There are two main types of neurons in Aika: excitatory neurons and inhibitory neurons. The biological role models for those neurons are the spiny pyramidal cell and the aspiny stellate cell in the cerebral cortex. The pyramidal cells usually exhibit an excitatory characteristic and some of them possess long ranging axons that connect to other parts of the brain. The stellate cells on the other hand are usually inhibitory interneurons with short axons which form circuits with nearby neurons.
Those two types of neurons also have a different electrical signature. Stellate cells usually react to a constant depolarising current by firing action potentials. This occurs with a relatively constant frequency during the entire stimulus. In contrast, most pyramidal cells are unable to maintain a constant firing rate. Instead, they are firing quickly at the beginning of the stimulus and then reduce the frequency even if the stimulus stays strong. This slowdown over time is called adaption.
Aika tries to mimic this behaviour by using different activation functions for the different types of neurons. Since Aika is not a spiking neural network like the biological counterpart, we only have the neurons activation value which can roughly be interpreted as the firing frequency of a spiking neuron. In a sense the earlier described activation function based on the rectified tanh function quite nicely captures the adaption behaviour of a pyramidal cell.

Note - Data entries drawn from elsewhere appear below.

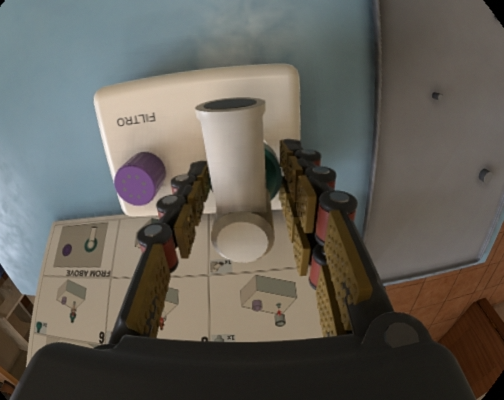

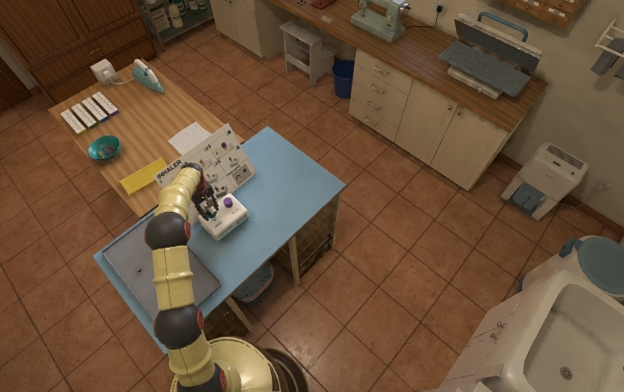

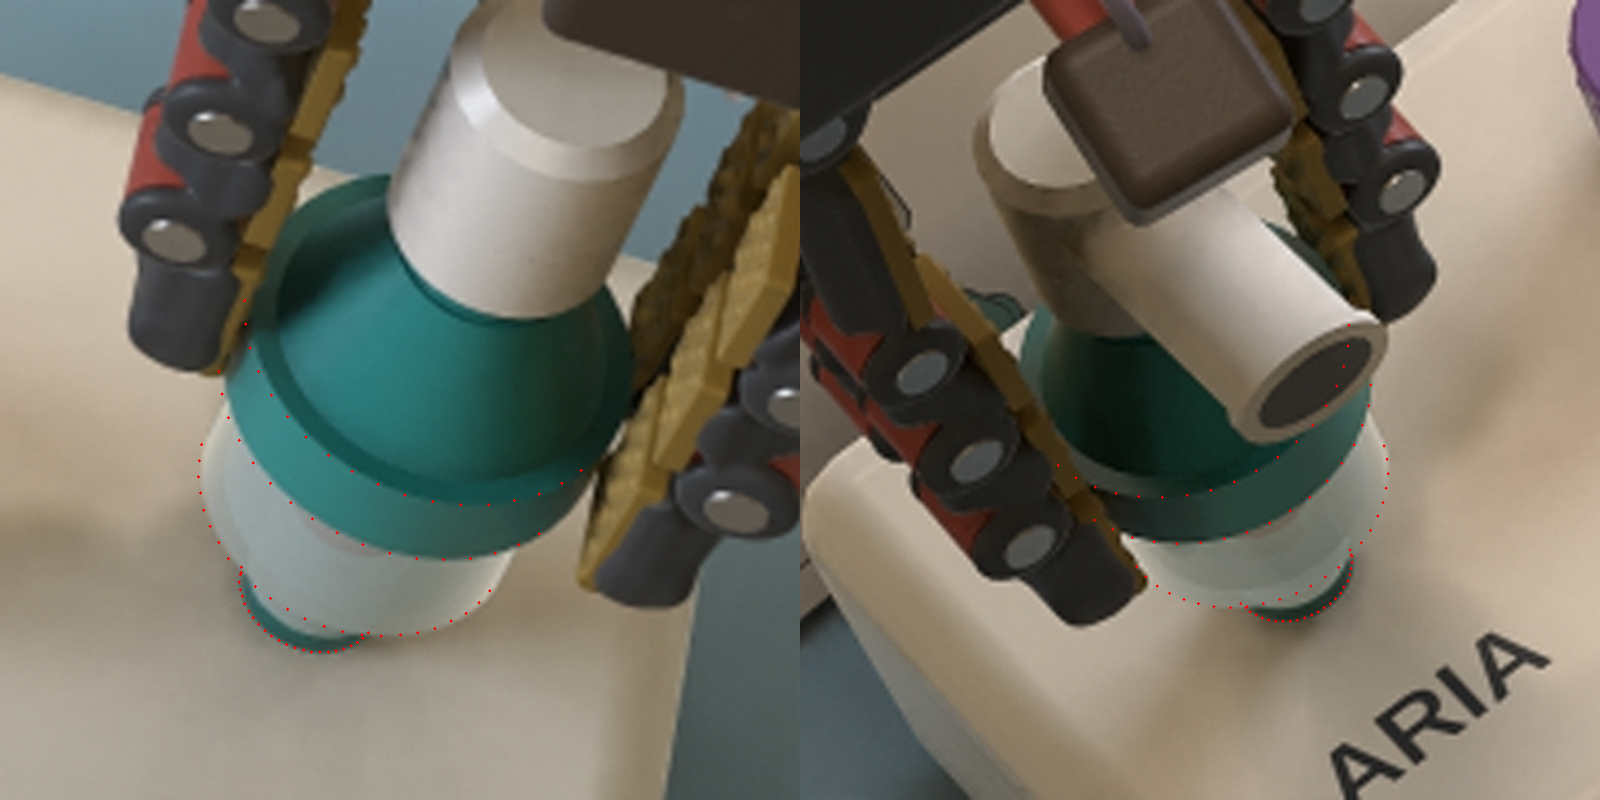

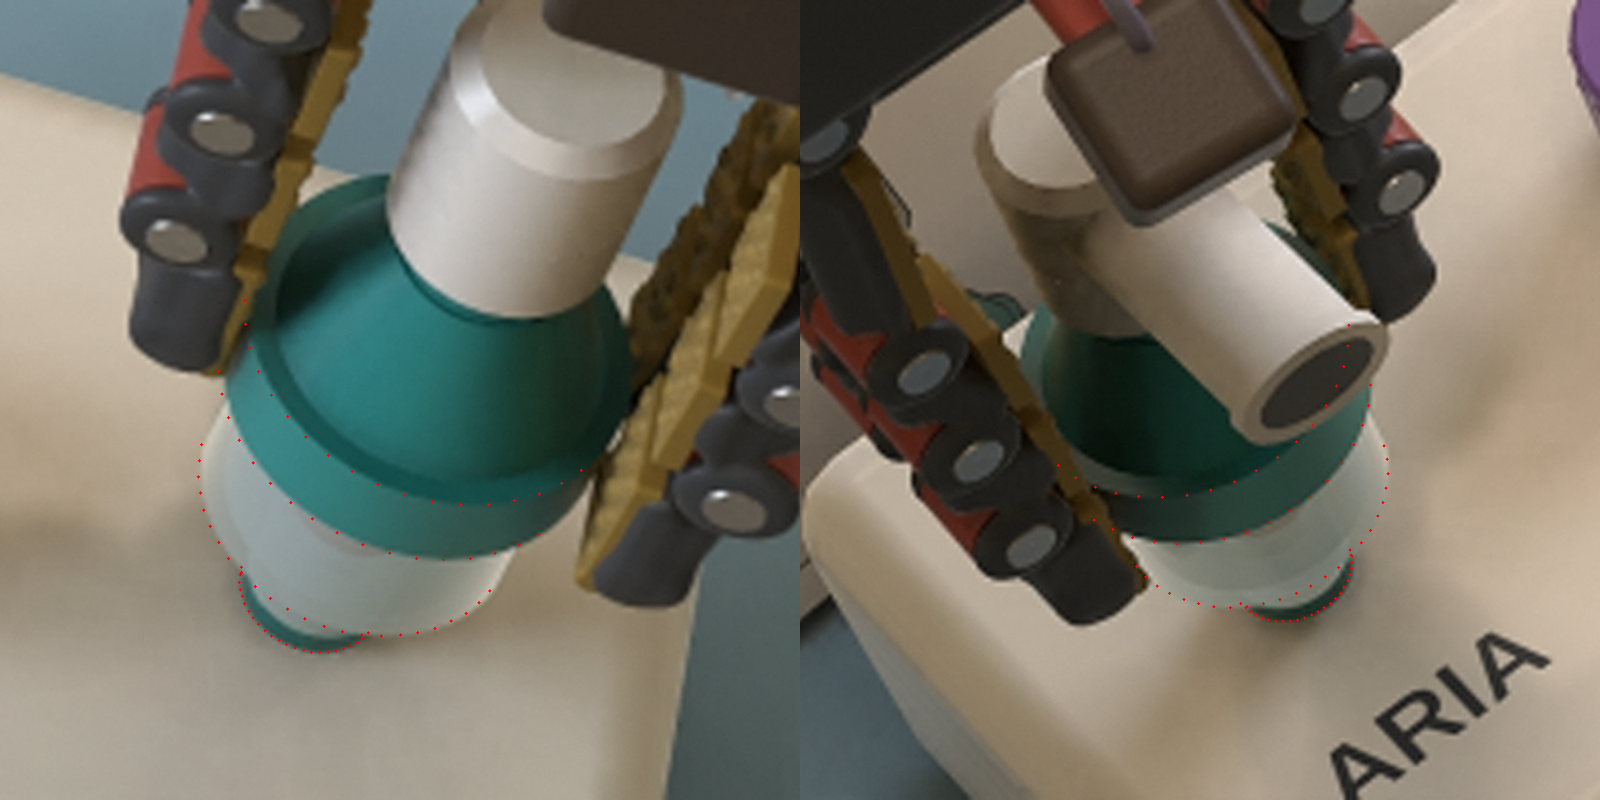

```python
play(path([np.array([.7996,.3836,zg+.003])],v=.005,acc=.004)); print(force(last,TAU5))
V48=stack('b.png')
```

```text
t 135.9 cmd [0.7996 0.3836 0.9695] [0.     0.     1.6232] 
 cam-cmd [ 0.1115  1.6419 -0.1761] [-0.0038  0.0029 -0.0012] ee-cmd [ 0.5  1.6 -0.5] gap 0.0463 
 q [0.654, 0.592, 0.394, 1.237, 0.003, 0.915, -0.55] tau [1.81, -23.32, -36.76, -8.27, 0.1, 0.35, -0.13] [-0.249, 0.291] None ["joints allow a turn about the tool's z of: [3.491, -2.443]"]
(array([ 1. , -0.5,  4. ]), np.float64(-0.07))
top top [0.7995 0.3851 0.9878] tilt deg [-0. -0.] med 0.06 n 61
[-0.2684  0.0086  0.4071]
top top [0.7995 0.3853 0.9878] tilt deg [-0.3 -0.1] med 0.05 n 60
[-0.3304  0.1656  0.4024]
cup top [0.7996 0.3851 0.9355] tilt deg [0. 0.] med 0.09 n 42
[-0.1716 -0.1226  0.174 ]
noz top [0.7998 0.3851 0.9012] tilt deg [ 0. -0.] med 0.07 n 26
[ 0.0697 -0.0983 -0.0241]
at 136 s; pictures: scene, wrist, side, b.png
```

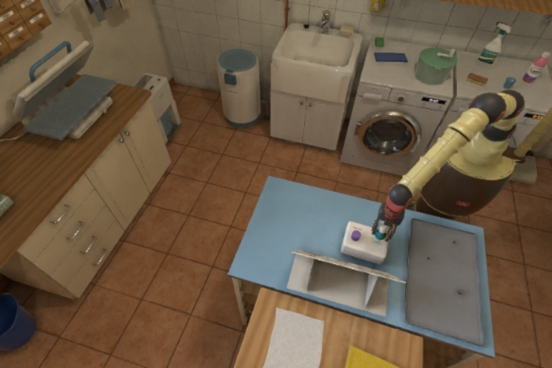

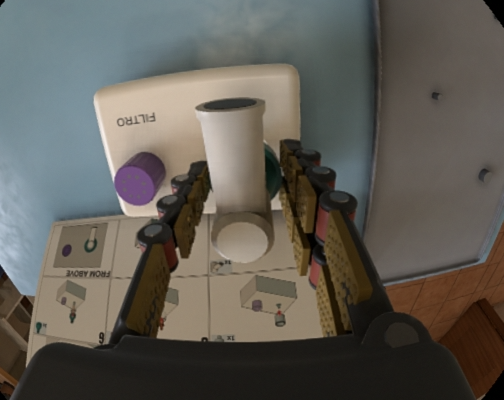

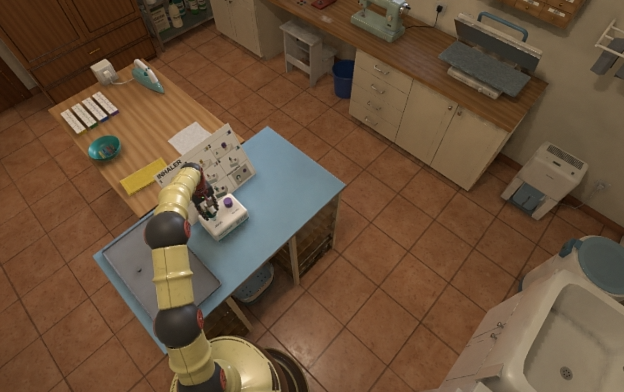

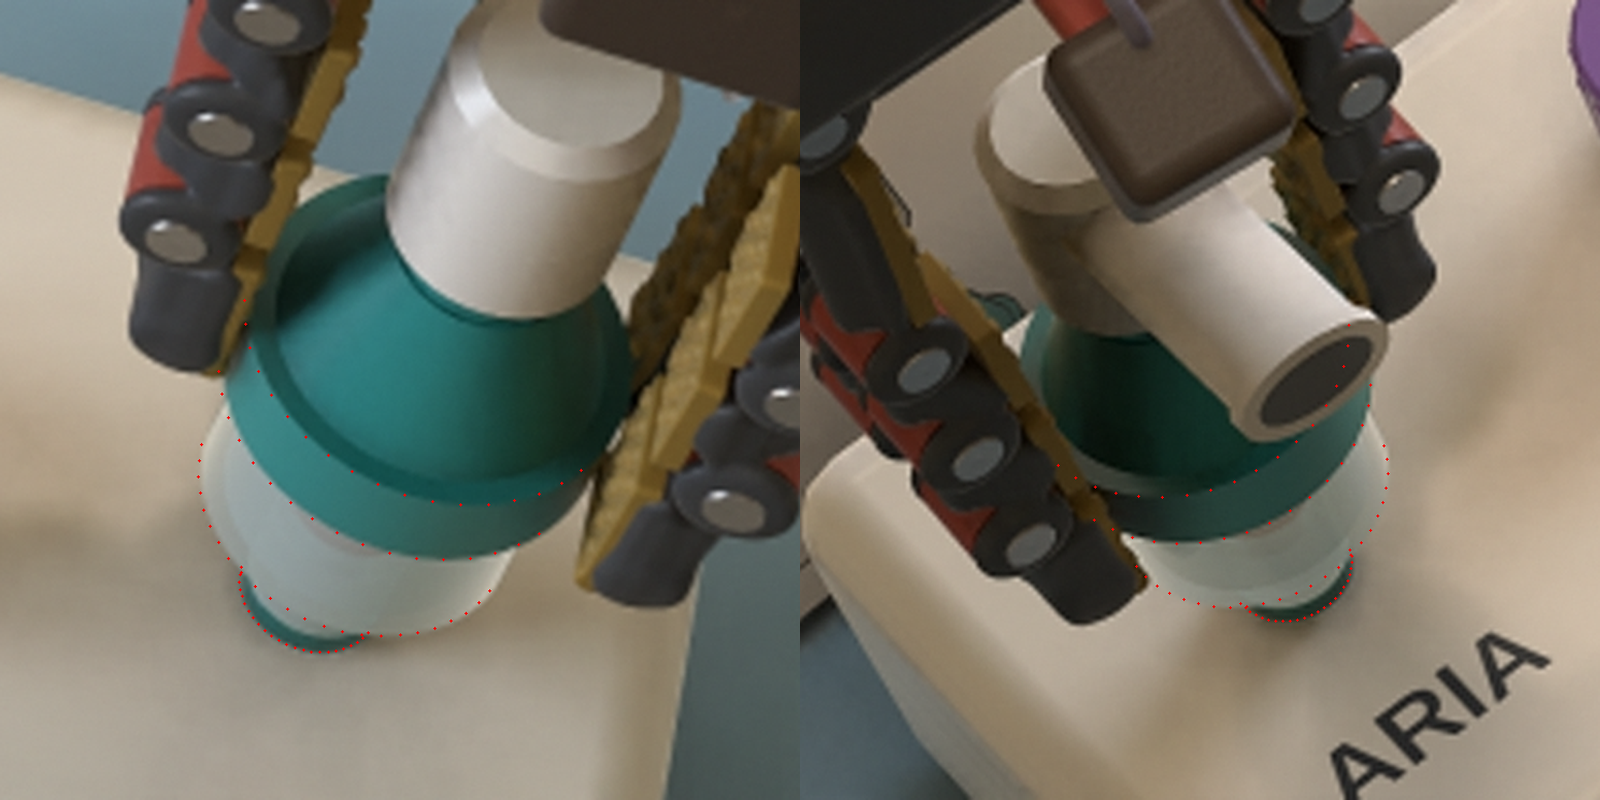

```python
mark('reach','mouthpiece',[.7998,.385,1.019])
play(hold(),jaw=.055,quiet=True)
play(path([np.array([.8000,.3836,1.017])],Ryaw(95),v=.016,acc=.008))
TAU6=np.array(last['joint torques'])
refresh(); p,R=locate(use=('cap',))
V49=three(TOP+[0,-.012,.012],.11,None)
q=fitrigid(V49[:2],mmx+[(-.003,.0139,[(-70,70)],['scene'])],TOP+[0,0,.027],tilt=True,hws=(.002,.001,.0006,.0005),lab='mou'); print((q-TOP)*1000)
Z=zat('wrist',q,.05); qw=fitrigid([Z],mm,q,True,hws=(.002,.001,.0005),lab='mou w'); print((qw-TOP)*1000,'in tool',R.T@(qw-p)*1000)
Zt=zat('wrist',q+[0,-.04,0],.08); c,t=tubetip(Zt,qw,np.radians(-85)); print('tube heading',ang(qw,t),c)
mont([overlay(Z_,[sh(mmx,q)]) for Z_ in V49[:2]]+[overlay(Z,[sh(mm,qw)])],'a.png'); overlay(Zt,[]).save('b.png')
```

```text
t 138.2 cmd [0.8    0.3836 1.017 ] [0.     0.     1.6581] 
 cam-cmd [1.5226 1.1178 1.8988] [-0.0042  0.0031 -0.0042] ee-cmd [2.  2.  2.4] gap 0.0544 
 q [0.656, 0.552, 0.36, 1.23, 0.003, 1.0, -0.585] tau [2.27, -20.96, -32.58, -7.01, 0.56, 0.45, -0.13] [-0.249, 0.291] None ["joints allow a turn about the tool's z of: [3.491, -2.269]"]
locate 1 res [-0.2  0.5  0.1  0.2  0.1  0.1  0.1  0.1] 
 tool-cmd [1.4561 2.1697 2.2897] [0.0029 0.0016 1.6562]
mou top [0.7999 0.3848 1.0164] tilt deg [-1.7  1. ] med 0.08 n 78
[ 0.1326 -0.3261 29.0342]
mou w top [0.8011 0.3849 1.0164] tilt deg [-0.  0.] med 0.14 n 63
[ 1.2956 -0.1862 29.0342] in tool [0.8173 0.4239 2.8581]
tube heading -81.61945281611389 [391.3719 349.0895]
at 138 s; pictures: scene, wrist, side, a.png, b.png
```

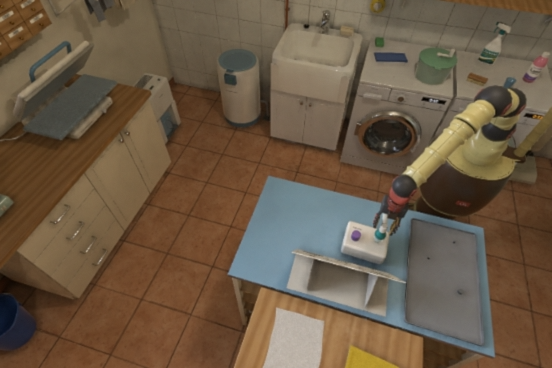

An increase of a weak signal has a strong effect on the neurons output, while an increase on an already strong signal has almost no effect. Furthermore, if the input of the neuron does not surpass a certain threshold then the neuron will not fire at all. For inhibitory neurons Aika uses the rectified linear unit function (ReLU).

$$y = \max(0, x)$$

Especially for strongly disjunctive neurons like the inhibitory neuron, ReLU has the advantage of propagating its input signal exactly as it is, without distortion or loss of information.